6. On a construction of the agreements, the learned judges were of the view that the activities referred to in both the agreements satisfy the expression "business connection". The learned judges also observed that it is not a case of mere stray or isolated transaction as contended by learned counsel for the assessee. It is observed that the non-resident company having agreed to render technical co-operation for the construction of the Plate and Vessels Plant at Visakhapatnam had also supplied the machinery, equipment and instruments and rendered technical co-operation in the erection of the Plate and Vessels Plant at Visakhapatnam.

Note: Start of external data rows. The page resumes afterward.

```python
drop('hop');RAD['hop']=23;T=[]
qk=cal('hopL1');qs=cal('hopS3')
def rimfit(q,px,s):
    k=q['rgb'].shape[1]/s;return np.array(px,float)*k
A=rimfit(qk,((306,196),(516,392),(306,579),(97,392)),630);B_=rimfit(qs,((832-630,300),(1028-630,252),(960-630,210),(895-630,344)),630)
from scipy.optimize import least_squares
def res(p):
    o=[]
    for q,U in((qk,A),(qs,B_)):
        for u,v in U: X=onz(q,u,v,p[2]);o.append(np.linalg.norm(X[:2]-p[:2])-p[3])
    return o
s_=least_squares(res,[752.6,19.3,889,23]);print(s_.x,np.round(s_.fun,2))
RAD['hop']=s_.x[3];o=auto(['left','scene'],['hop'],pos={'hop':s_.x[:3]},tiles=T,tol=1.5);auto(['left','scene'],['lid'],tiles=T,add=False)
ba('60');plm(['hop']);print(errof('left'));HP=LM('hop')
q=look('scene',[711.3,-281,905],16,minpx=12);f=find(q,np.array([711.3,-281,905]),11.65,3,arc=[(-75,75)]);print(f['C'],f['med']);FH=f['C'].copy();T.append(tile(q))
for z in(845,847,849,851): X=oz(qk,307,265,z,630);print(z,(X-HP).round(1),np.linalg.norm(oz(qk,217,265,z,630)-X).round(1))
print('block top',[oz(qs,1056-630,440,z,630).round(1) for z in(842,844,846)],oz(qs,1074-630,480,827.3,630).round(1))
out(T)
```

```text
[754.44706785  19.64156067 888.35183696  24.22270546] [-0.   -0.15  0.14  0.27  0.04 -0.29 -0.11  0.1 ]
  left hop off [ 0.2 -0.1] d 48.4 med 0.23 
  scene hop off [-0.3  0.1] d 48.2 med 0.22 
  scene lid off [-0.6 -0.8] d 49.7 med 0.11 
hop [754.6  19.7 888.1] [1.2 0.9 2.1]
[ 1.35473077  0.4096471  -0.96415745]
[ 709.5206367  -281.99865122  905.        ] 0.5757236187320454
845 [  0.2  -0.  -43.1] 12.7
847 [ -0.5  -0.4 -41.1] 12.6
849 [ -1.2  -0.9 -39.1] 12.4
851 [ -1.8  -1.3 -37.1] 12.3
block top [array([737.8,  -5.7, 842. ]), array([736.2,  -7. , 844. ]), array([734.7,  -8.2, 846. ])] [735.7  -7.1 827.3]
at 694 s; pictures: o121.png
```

7. In our view, Bharat Heavy Plate and Vessels Limited's case [1979] 119 ITR 986 (AP), is distinguishable on the facts from the facts of the present case. In that case, the agreement contained two components--one is for payment of consideration for supply of machinery by the non-resident company and the second is for consideration payable for rendering consultation services. In other words, the non-resident company was paid certain amount for rendering consultation service, and other amount for supply of machinery. In view of the above, the learned judges held that there is "business connection" ; whereas on the facts of the present case, we find under the agreements a consolidated amount of Rs. 44,14,875 and Rs. 57,22,500 was paid as sale consideration. Except the sale consideration, there is no other payment to the foreign company. Further, under the agreement, the foreign company has also deputed personnel for the purpose of supervising the erection of the plant and machinery. However, the erection of the plant and machinery is the responsibility of the buyer and the duty of the personnel deputed by the foreign company is only to supervise. Further, the foreign company has incurred an expenditure for payment of salaries to the personnel deputed by it for their stay in India for three months and if their stay is beyond three months, it is the responsibility of the Indian company to bear the expenses for their continued stay. The agreement, therefore, discloses that the payments covered are only sale consideration and except sale consideration, nothing more is paid to the foreign company. As pointed out in CIT v. Hindustan Shipyard Ltd. , the deputation of foreign personnel for supervising the erection is only incidental. Since, the agreement provides for payment of sale consideration and nothing else, the deputation of foreign personnel is only incidental to the execution of the agreement and for effective fulfilment of the contract of sale, it cannot be said that the Indian company is an agent of the foreign company within the meaning of Section 9 of the Income-tax Act and there is no business connection between the foreign company and the Indian company within the meaning of Section 163 of the Income-tax Act. The facts of the present case are on all fours with the judgment in CIT v. Hindustan Shipyard Ltd. .
8. We, therefore, are of the opinion that the Tribunal is right in its view that there is no business connection between the assessee-company and the foreign company. In the light of the above, we answer the two questions in the affirmative and against the Revenue.